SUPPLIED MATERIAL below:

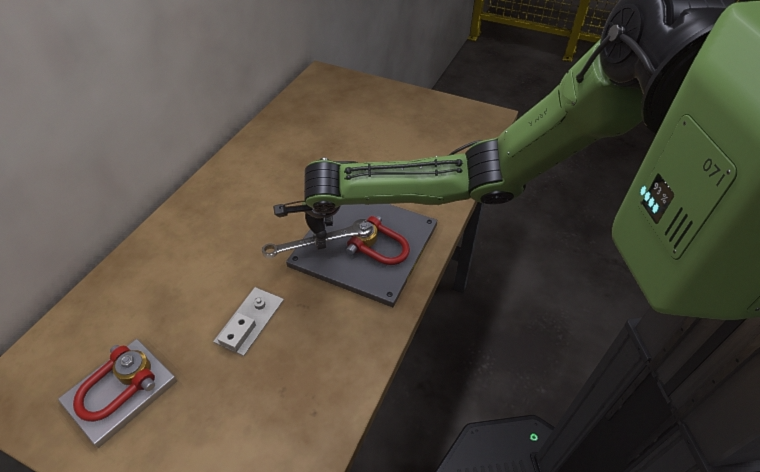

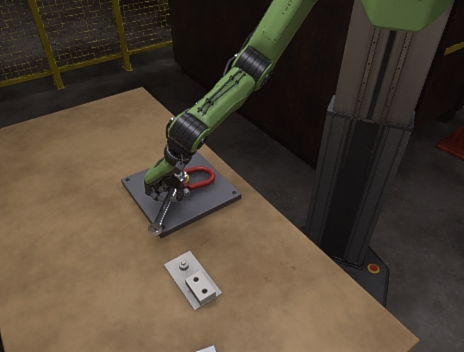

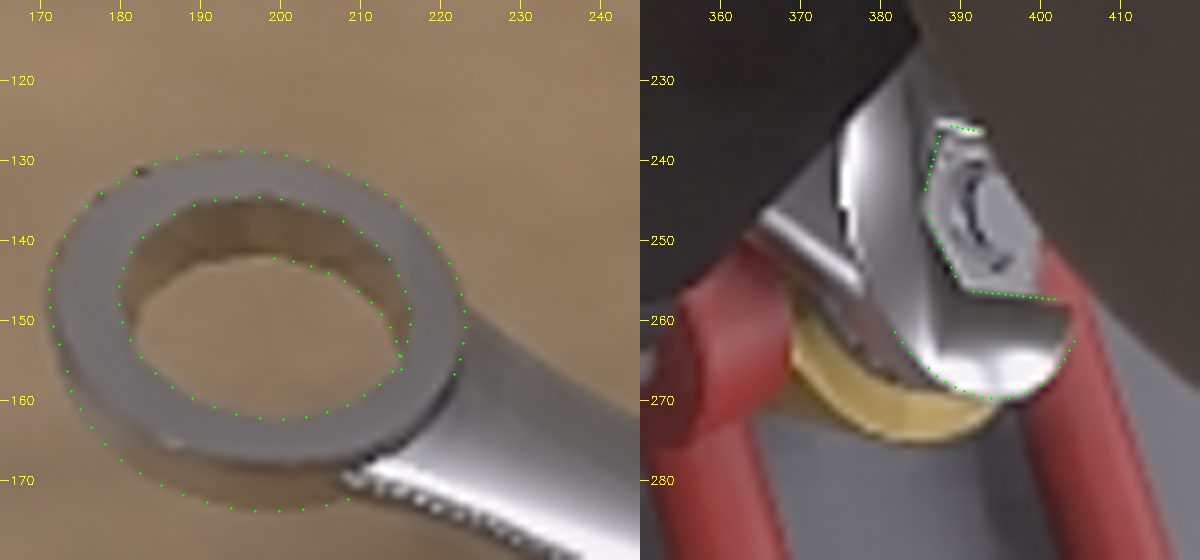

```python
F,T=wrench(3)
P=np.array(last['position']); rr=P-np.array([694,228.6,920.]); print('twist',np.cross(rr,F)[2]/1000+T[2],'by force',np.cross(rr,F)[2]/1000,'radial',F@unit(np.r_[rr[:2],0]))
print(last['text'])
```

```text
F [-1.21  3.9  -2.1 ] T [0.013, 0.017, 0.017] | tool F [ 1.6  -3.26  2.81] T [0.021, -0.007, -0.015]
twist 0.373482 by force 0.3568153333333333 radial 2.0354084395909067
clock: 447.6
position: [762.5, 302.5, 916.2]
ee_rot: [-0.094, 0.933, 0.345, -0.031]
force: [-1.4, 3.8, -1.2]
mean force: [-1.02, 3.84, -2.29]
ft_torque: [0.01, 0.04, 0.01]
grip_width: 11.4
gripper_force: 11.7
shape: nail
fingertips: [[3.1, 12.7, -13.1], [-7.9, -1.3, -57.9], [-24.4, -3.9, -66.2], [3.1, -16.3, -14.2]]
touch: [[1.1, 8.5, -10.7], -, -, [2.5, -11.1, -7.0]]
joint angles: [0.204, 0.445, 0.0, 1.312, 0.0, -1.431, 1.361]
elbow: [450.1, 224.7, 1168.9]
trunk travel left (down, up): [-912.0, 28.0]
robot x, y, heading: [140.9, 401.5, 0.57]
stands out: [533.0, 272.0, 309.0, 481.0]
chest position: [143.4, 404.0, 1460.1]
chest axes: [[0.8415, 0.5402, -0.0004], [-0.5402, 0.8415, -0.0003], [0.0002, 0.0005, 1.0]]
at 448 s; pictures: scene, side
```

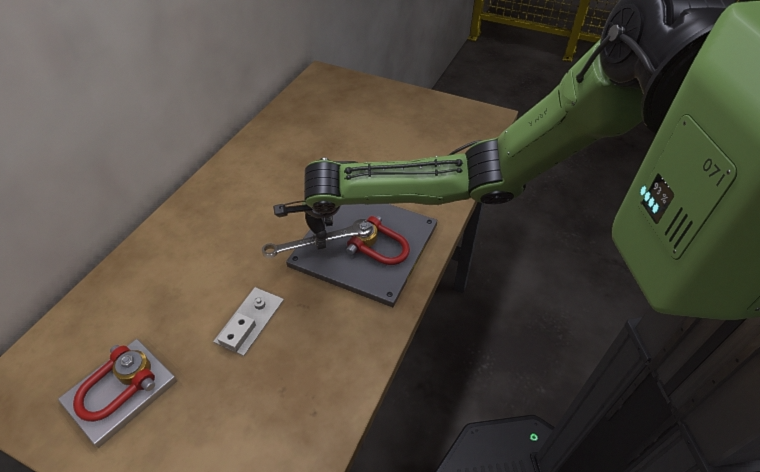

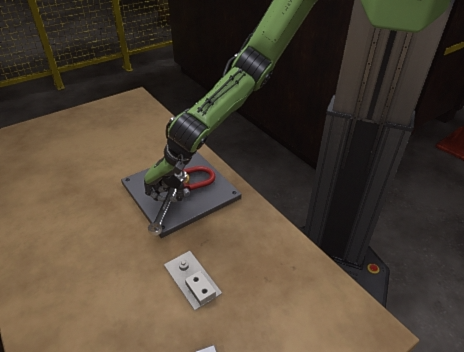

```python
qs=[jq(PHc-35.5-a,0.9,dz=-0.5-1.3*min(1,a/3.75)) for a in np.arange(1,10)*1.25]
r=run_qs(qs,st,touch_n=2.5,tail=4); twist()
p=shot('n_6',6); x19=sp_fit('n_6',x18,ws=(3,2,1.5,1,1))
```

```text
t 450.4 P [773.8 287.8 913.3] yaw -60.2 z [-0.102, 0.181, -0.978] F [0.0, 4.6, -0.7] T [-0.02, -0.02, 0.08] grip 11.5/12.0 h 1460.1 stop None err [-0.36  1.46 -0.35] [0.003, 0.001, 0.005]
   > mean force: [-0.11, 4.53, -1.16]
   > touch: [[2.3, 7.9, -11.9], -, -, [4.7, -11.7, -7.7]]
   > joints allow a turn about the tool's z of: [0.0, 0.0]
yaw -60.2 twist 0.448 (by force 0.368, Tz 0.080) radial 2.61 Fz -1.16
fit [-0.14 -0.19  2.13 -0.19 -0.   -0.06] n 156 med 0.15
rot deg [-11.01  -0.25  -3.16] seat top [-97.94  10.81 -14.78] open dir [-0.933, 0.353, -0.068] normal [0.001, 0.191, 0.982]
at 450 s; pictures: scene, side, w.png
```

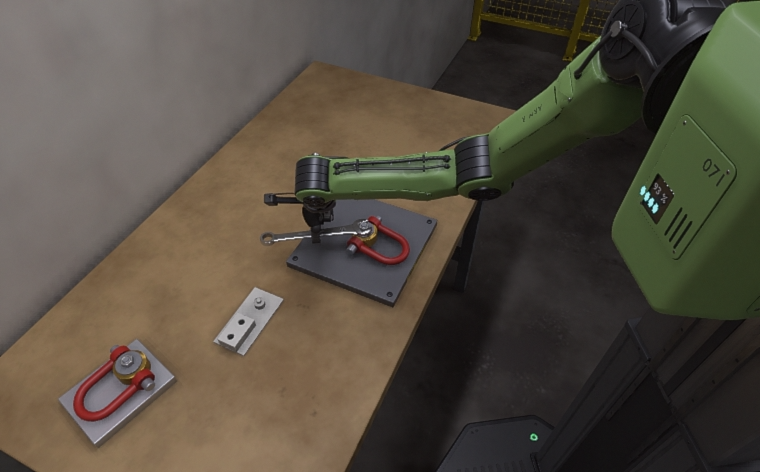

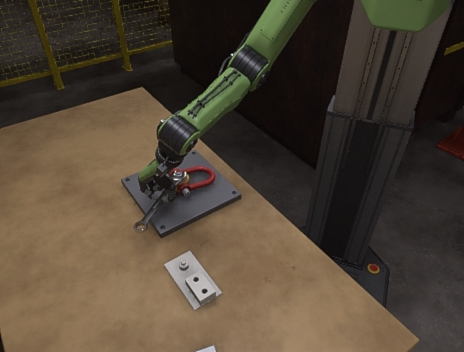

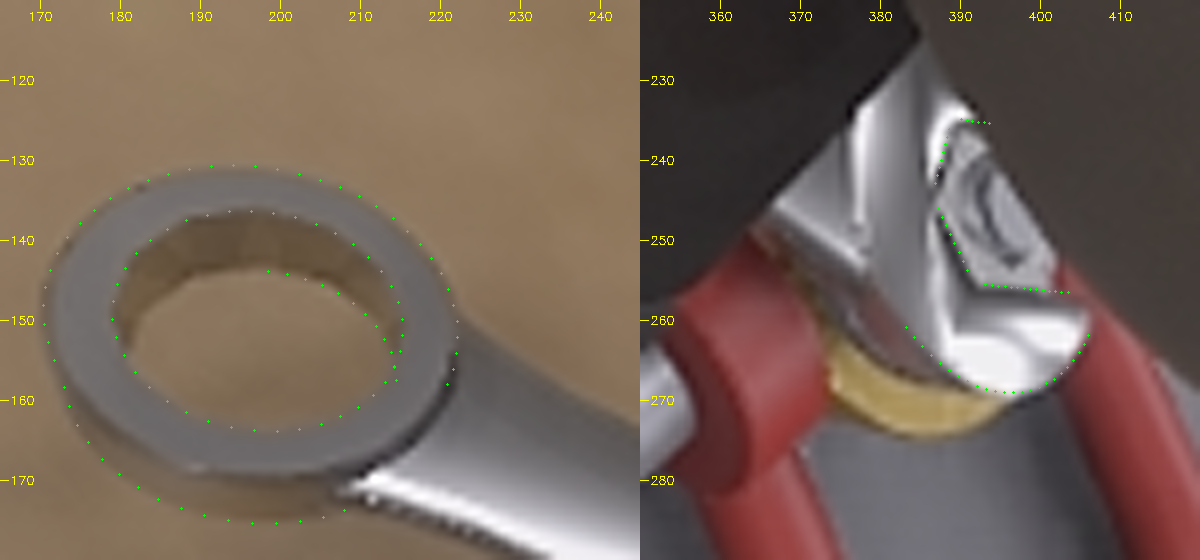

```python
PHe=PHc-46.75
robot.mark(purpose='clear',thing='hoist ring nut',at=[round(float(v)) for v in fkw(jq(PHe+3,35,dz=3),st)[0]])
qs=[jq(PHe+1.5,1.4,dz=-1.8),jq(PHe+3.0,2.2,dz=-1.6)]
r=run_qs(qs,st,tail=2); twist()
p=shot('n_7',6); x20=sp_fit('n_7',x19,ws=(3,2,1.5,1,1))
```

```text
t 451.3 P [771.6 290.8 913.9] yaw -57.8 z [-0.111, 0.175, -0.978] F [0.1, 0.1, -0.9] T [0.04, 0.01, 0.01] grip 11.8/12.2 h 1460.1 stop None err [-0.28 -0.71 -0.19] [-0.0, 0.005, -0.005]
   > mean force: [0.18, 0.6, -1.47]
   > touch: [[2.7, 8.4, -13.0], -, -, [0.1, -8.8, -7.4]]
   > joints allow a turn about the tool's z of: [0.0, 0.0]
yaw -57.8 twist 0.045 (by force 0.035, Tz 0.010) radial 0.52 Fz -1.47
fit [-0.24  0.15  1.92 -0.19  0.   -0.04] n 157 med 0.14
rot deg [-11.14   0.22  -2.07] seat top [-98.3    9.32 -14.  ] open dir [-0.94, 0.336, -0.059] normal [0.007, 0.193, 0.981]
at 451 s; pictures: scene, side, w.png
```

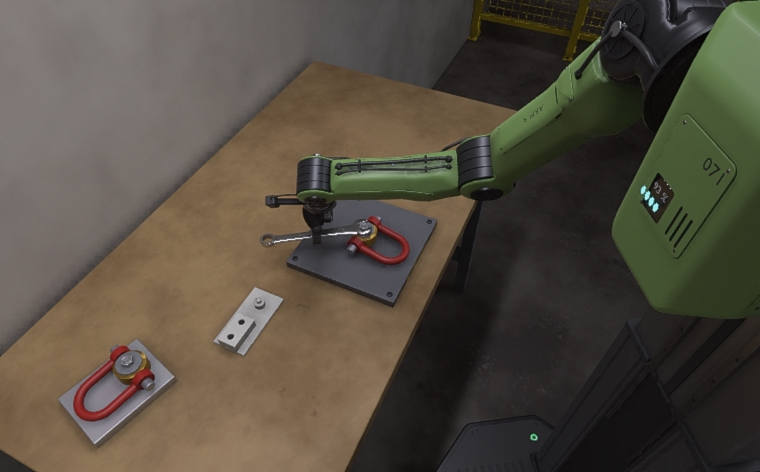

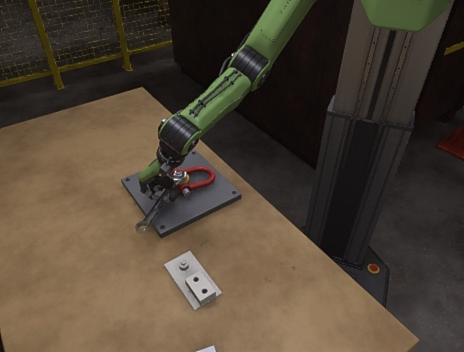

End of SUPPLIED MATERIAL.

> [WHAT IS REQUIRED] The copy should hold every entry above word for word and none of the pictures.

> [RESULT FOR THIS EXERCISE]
```python
F,T=wrench(3)
P=np.array(last['position']); rr=P-np.array([694,228.6,920.]); print('twist',np.cross(rr,F)[2]/1000+T[2],'by force',np.cross(rr,F)[2]/1000,'radial',F@unit(np.r_[rr[:2],0]))
print(last['text'])
```

```text
F [-1.21  3.9  -2.1 ] T [0.013, 0.017, 0.017] | tool F [ 1.6  -3.26  2.81] T [0.021, -0.007, -0.015]
twist 0.373482 by force 0.3568153333333333 radial 2.0354084395909067
clock: 447.6
position: [762.5, 302.5, 916.2]
ee_rot: [-0.094, 0.933, 0.345, -0.031]
force: [-1.4, 3.8, -1.2]
mean force: [-1.02, 3.84, -2.29]
ft_torque: [0.01, 0.04, 0.01]
grip_width: 11.4
gripper_force: 11.7
shape: nail
fingertips: [[3.1, 12.7, -13.1], [-7.9, -1.3, -57.9], [-24.4, -3.9, -66.2], [3.1, -16.3, -14.2]]
touch: [[1.1, 8.5, -10.7], -, -, [2.5, -11.1, -7.0]]
joint angles: [0.204, 0.445, 0.0, 1.312, 0.0, -1.431, 1.361]
elbow: [450.1, 224.7, 1168.9]
trunk travel left (down, up): [-912.0, 28.0]
robot x, y, heading: [140.9, 401.5, 0.57]
stands out: [533.0, 272.0, 309.0, 481.0]
chest position: [143.4, 404.0, 1460.1]
chest axes: [[0.8415, 0.5402, -0.0004], [-0.5402, 0.8415, -0.0003], [0.0002, 0.0005, 1.0]]
at 448 s; pictures: scene, side
```



```python
qs=[jq(PHc-35.5-a,0.9,dz=-0.5-1.3*min(1,a/3.75)) for a in np.arange(1,10)*1.25]
r=run_qs(qs,st,touch_n=2.5,tail=4); twist()
p=shot('n_6',6); x19=sp_fit('n_6',x18,ws=(3,2,1.5,1,1))
```

```text
t 450.4 P [773.8 287.8 913.3] yaw -60.2 z [-0.102, 0.181, -0.978] F [0.0, 4.6, -0.7] T [-0.02, -0.02, 0.08] grip 11.5/12.0 h 1460.1 stop None err [-0.36  1.46 -0.35] [0.003, 0.001, 0.005]
   > mean force: [-0.11, 4.53, -1.16]
   > touch: [[2.3, 7.9, -11.9], -, -, [4.7, -11.7, -7.7]]
   > joints allow a turn about the tool's z of: [0.0, 0.0]
yaw -60.2 twist 0.448 (by force 0.368, Tz 0.080) radial 2.61 Fz -1.16
fit [-0.14 -0.19  2.13 -0.19 -0.   -0.06] n 156 med 0.15
rot deg [-11.01  -0.25  -3.16] seat top [-97.94  10.81 -14.78] open dir [-0.933, 0.353, -0.068] normal [0.001, 0.191, 0.982]
at 450 s; pictures: scene, side, w.png
```




```python
PHe=PHc-46.75
robot.mark(purpose='clear',thing='hoist ring nut',at=[round(float(v)) for v in fkw(jq(PHe+3,35,dz=3),st)[0]])
qs=[jq(PHe+1.5,1.4,dz=-1.8),jq(PHe+3.0,2.2,dz=-1.6)]
r=run_qs(qs,st,tail=2); twist()
p=shot('n_7',6); x20=sp_fit('n_7',x19,ws=(3,2,1.5,1,1))
```

```text
t 451.3 P [771.6 290.8 913.9] yaw -57.8 z [-0.111, 0.175, -0.978] F [0.1, 0.1, -0.9] T [0.04, 0.01, 0.01] grip 11.8/12.2 h 1460.1 stop None err [-0.28 -0.71 -0.19] [-0.0, 0.005, -0.005]
   > mean force: [0.18, 0.6, -1.47]
   > touch: [[2.7, 8.4, -13.0], -, -, [0.1, -8.8, -7.4]]
   > joints allow a turn about the tool's z of: [0.0, 0.0]
yaw -57.8 twist 0.045 (by force 0.035, Tz 0.010) radial 0.52 Fz -1.47
fit [-0.24  0.15  1.92 -0.19  0.   -0.04] n 157 med 0.14
rot deg [-11.14   0.22  -2.07] seat top [-98.3    9.32 -14.  ] open dir [-0.94, 0.336, -0.059] normal [0.007, 0.193, 0.981]
at 451 s; pictures: scene, side, w.png
```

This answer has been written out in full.